Language models like GPT-4 and Claude have proven to be powerful tools in various applications, yet the shroud of secrecy surrounding their training data has raised concerns. In a bid to address this issue, the Allen Institute for AI (AI2) is taking a groundbreaking step by introducing a substantial text dataset named Dolma, which is both freely accessible and open to scrutiny.
Dolma, the cornerstone of AI2’s upcoming open language model project known as OLMo (short for “Data to feed OLMo’s Appetite”), is designed to foster collaborative research within the AI community. Just as the OLMo model is intended to be freely modifiable and employable, AI2 advocates for the same transparency and openness in the dataset that fuels its creation.
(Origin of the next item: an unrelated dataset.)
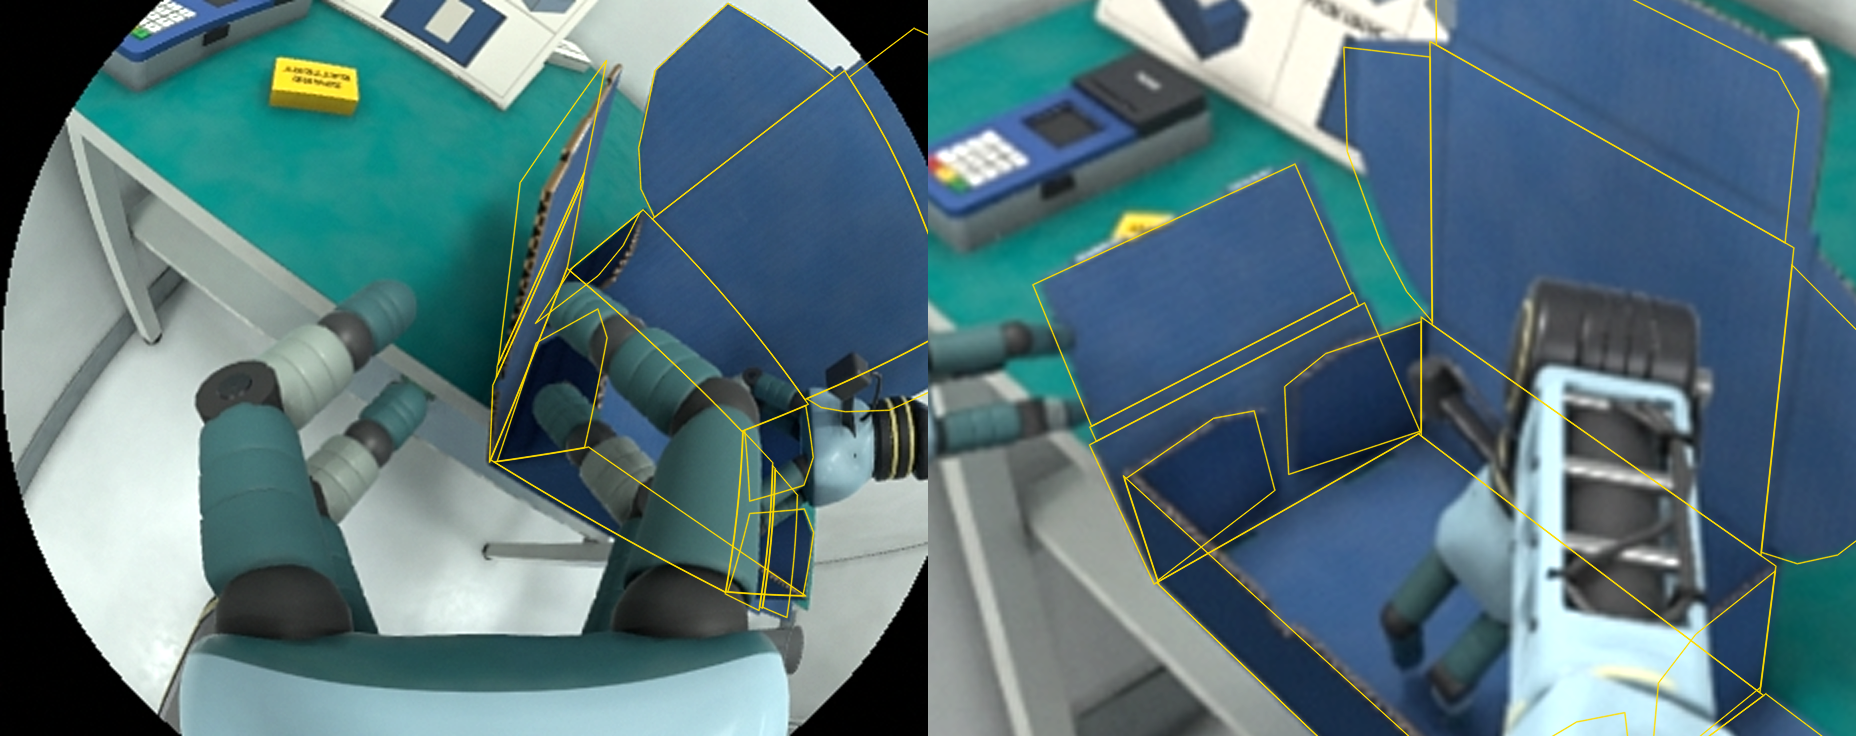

The unveiling of Dolma marks AI2’s first “data artifact” connected to OLMo. Luca Soldaini of AI2 elaborates on the data selection process, the reasoning behind specific methodologies, and the efforts to refine the dataset for optimal utilization in AI systems. While AI2 plans to provide a comprehensive paper detailing their work, a blog post currently offers insights into their approach.
Major players in AI, such as OpenAI and Meta, share limited details about their dataset statistics; however, substantial portions of this information remain proprietary. This approach not only hampers comprehensive scrutiny and advancement but also fuels speculations about potential ethical and legal concerns surrounding data acquisition, including the possibility of incorporating unauthorized content.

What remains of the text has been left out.